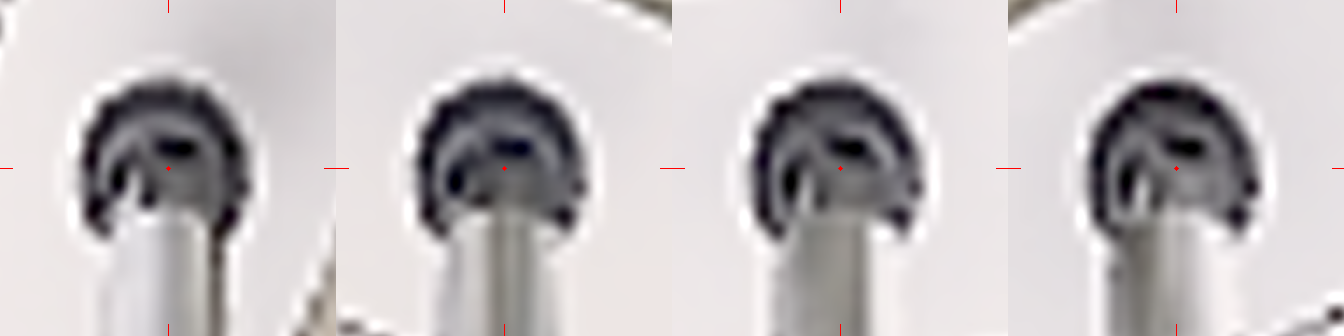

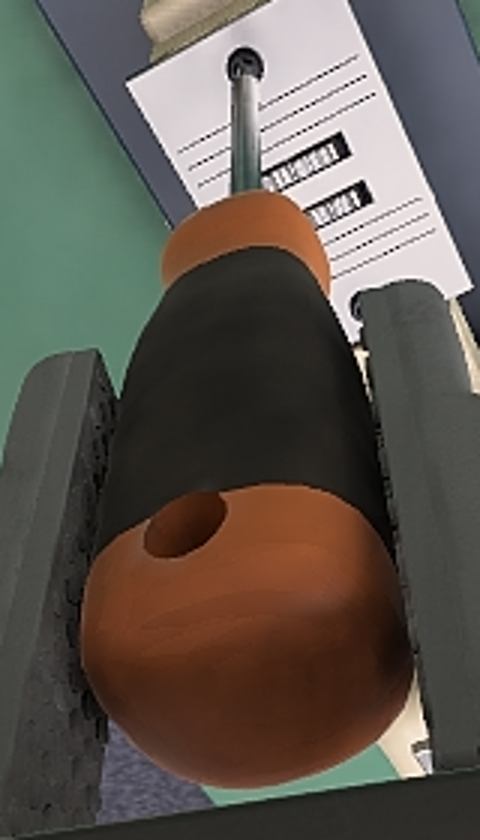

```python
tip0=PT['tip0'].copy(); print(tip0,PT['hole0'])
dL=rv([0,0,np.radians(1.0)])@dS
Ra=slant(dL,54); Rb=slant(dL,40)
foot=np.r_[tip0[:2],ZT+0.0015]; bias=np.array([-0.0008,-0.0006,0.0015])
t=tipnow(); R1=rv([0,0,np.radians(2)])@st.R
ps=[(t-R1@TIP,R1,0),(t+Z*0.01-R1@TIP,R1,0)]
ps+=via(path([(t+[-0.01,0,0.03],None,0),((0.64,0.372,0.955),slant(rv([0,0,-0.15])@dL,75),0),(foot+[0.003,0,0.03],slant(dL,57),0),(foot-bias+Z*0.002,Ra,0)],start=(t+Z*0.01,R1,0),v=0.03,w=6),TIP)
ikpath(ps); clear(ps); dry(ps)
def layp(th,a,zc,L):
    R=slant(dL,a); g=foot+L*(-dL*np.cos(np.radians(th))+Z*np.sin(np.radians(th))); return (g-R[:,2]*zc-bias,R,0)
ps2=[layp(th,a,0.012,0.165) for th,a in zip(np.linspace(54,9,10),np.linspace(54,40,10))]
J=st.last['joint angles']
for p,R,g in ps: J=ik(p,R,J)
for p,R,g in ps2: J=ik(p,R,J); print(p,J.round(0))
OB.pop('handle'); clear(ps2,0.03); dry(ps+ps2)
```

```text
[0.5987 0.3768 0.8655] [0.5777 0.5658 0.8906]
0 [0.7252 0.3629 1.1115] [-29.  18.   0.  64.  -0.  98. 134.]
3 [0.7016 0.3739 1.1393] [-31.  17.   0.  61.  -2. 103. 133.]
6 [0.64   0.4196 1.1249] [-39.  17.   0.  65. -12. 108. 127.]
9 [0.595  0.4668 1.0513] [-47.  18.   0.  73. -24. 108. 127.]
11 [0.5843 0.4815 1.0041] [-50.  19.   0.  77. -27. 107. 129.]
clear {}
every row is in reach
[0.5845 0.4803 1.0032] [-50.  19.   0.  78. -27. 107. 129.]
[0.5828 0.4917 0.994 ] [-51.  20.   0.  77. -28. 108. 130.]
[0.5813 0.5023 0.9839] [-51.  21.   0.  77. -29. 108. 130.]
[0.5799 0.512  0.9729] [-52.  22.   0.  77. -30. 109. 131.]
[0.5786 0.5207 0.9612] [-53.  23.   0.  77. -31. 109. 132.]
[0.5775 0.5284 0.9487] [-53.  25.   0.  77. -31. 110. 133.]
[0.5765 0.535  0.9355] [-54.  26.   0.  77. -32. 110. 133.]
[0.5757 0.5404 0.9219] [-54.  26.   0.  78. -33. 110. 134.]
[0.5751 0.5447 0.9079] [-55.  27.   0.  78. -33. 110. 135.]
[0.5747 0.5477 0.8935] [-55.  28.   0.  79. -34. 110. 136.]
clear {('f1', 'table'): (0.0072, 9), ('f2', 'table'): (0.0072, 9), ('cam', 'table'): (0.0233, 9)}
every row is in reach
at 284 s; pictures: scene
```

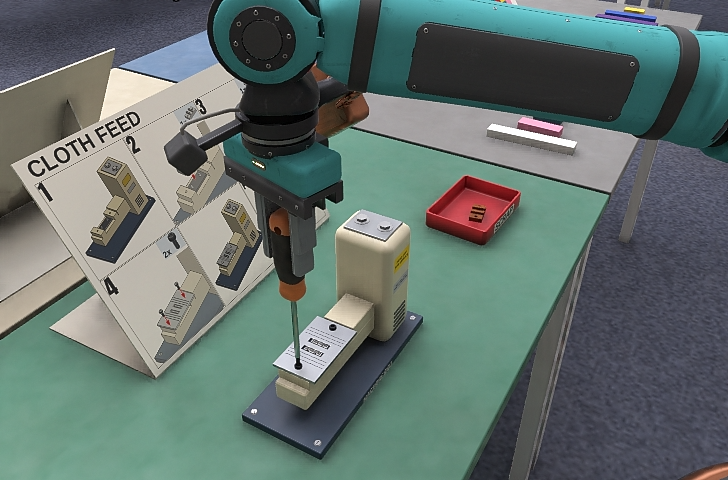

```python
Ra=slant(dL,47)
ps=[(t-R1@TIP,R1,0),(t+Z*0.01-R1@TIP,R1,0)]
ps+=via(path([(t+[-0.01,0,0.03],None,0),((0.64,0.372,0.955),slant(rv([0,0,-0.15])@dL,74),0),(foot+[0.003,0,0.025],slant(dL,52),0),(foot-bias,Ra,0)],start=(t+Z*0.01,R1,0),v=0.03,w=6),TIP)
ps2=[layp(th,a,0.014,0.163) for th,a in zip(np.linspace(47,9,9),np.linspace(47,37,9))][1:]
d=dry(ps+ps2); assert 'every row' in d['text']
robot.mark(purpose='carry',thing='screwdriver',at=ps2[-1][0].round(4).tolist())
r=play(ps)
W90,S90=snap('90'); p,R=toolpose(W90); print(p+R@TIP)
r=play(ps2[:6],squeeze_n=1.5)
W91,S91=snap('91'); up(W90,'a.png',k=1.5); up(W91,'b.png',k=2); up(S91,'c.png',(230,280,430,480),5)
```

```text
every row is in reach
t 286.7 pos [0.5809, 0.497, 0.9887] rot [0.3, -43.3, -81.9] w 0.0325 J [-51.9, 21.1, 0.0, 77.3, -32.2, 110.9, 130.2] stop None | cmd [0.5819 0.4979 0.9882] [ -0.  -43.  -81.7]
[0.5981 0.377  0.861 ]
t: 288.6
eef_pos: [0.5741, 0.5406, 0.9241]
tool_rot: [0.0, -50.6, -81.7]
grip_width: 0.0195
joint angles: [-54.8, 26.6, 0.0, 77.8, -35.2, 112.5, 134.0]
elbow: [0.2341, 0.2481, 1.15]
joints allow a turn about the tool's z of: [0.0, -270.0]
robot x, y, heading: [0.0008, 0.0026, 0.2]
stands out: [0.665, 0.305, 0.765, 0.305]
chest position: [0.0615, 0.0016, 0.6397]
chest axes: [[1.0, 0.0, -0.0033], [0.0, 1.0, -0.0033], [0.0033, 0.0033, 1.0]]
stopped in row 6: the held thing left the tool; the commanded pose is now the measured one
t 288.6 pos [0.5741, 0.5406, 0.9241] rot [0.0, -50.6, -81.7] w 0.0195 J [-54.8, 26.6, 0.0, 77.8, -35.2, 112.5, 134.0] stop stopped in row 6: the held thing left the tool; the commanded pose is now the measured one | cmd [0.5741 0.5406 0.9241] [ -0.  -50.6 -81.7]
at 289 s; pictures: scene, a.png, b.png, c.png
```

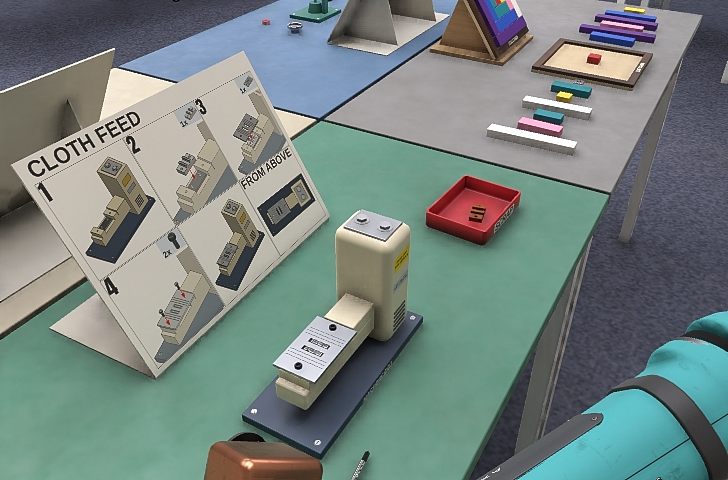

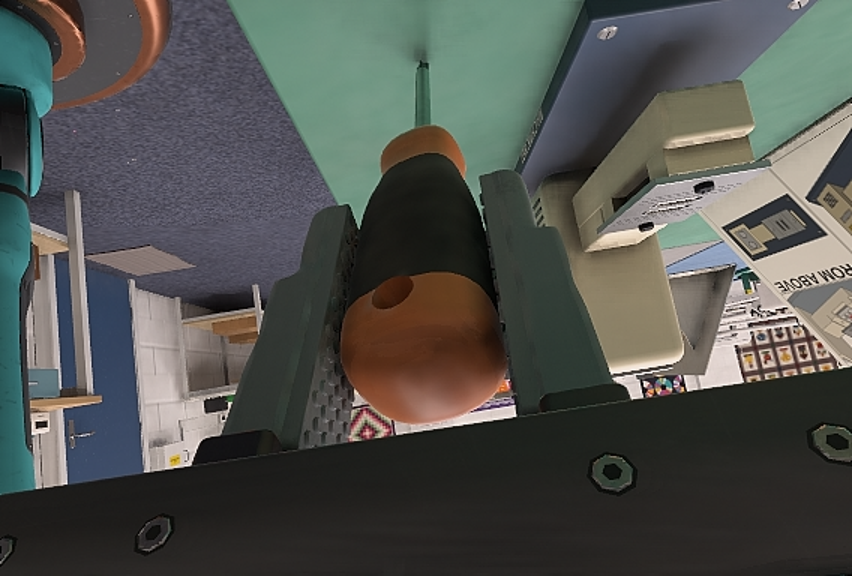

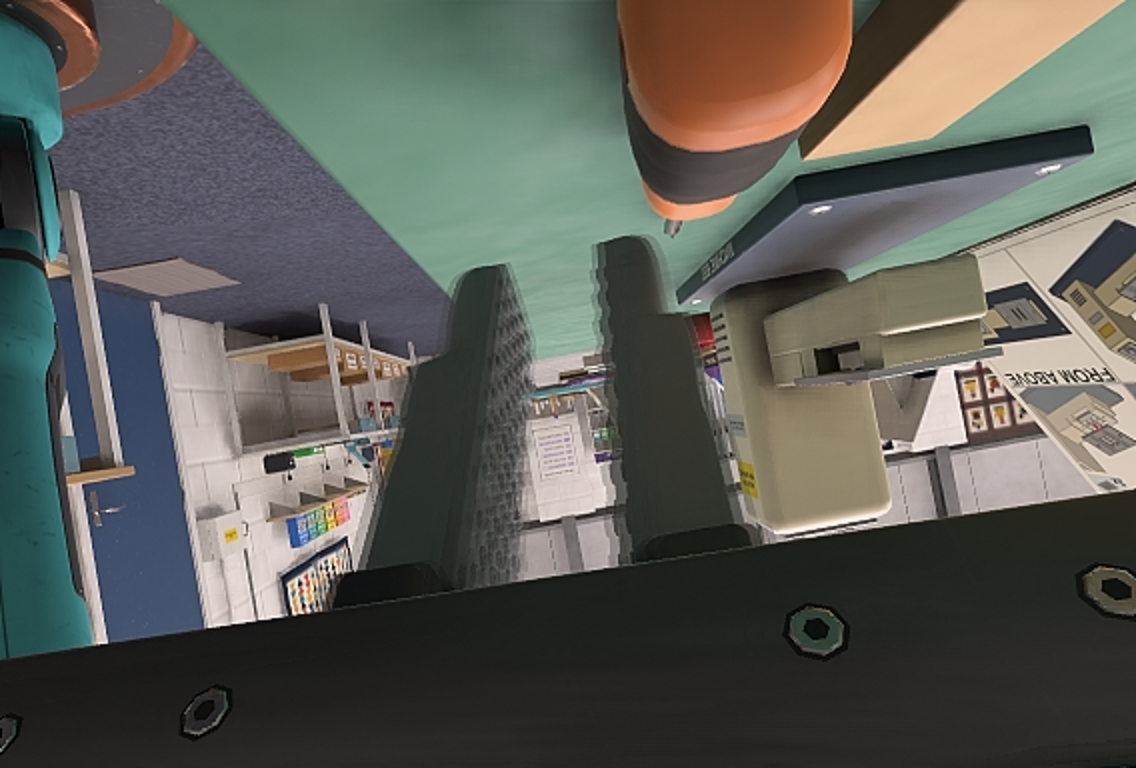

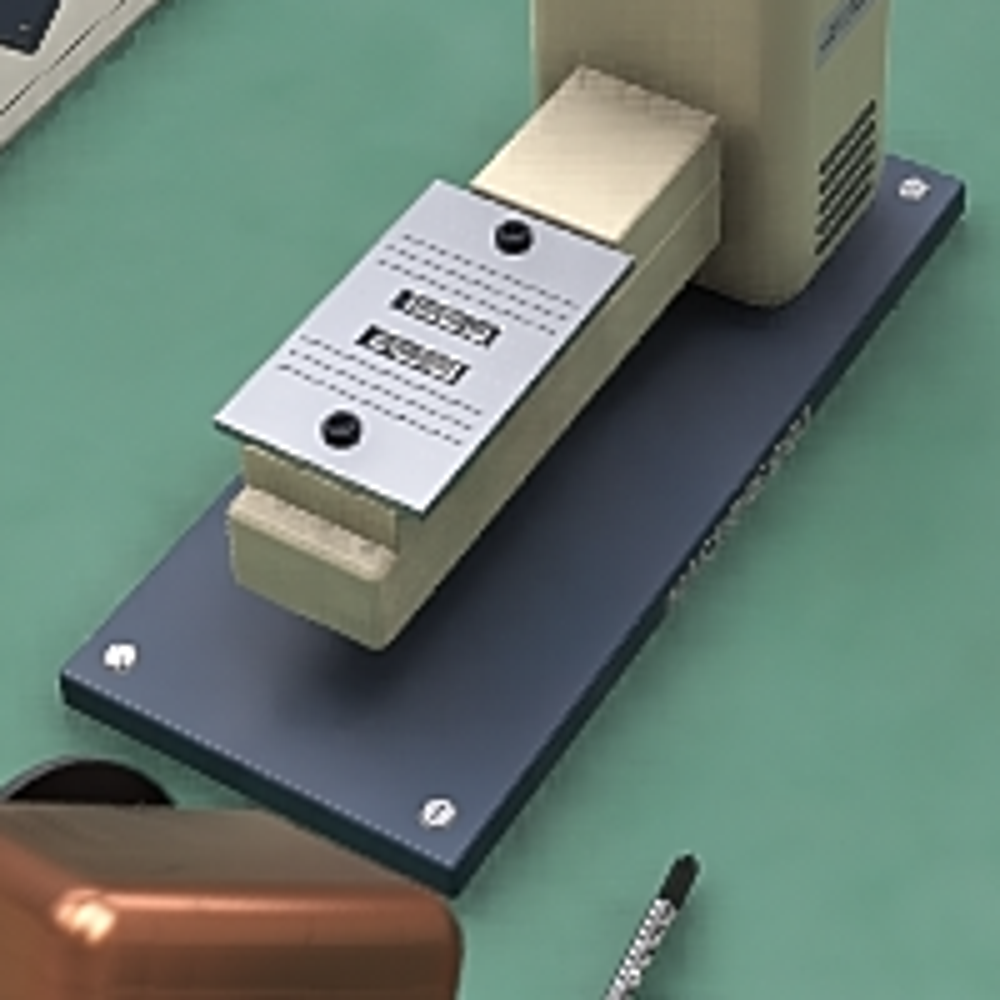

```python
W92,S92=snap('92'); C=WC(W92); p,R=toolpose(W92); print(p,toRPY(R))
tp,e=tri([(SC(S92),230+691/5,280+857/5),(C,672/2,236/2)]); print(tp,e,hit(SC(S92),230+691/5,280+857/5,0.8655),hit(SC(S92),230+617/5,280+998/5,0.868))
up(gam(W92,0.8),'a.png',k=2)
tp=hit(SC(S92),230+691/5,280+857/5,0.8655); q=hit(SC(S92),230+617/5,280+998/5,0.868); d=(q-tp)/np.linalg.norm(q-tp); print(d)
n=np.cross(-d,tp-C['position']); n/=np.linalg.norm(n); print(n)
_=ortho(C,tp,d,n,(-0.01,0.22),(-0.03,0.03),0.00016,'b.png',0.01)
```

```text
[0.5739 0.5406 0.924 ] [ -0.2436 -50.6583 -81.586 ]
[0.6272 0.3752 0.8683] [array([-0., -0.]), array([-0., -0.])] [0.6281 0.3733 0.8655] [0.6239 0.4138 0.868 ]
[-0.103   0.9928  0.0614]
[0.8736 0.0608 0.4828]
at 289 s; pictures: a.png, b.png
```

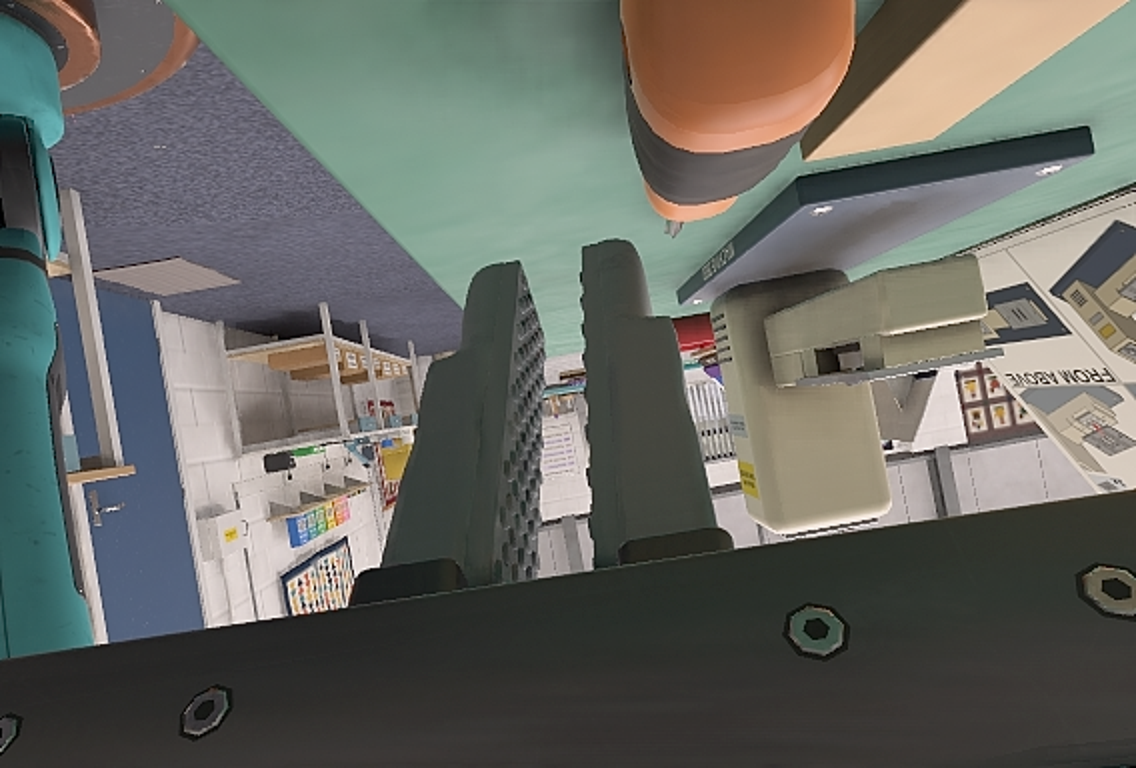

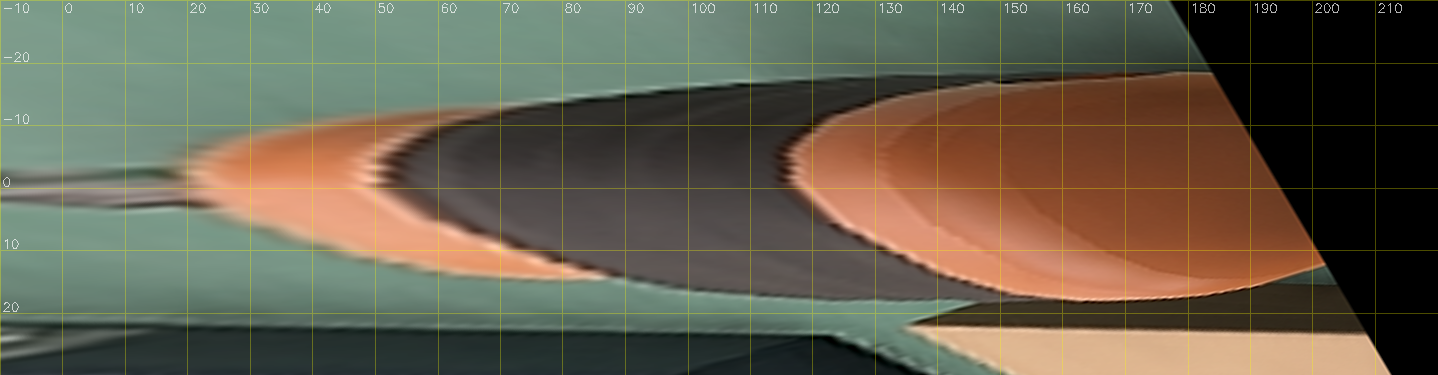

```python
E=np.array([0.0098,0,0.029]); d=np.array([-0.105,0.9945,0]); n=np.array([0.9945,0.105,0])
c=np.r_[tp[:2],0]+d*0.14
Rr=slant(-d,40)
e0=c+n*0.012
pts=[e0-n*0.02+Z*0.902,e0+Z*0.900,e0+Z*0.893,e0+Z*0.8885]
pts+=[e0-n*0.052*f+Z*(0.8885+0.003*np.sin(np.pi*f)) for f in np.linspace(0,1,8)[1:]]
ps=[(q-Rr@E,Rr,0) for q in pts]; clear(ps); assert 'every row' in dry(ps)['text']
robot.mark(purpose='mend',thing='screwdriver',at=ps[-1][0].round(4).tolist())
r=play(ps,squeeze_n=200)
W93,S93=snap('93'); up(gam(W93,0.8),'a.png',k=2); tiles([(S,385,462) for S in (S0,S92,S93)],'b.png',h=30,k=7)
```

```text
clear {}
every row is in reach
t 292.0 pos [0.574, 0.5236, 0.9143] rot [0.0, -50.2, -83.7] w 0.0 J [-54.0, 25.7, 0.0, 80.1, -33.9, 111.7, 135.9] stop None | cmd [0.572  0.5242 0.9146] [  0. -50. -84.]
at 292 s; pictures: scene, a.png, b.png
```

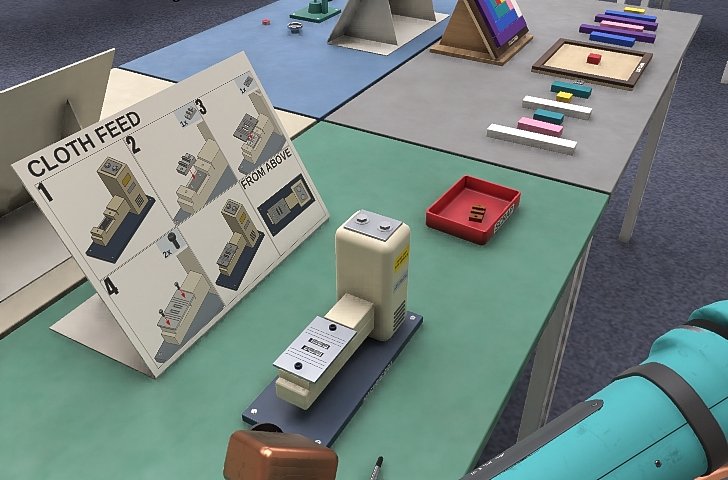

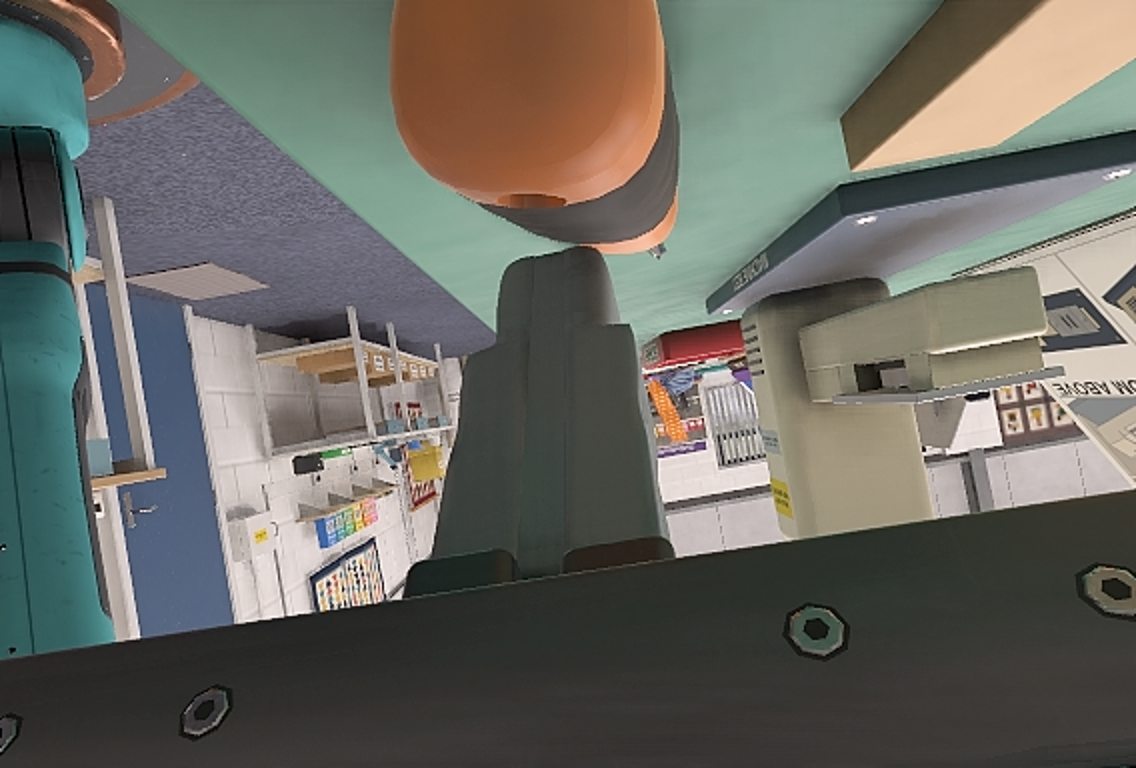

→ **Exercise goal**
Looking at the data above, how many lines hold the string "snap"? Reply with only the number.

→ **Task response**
4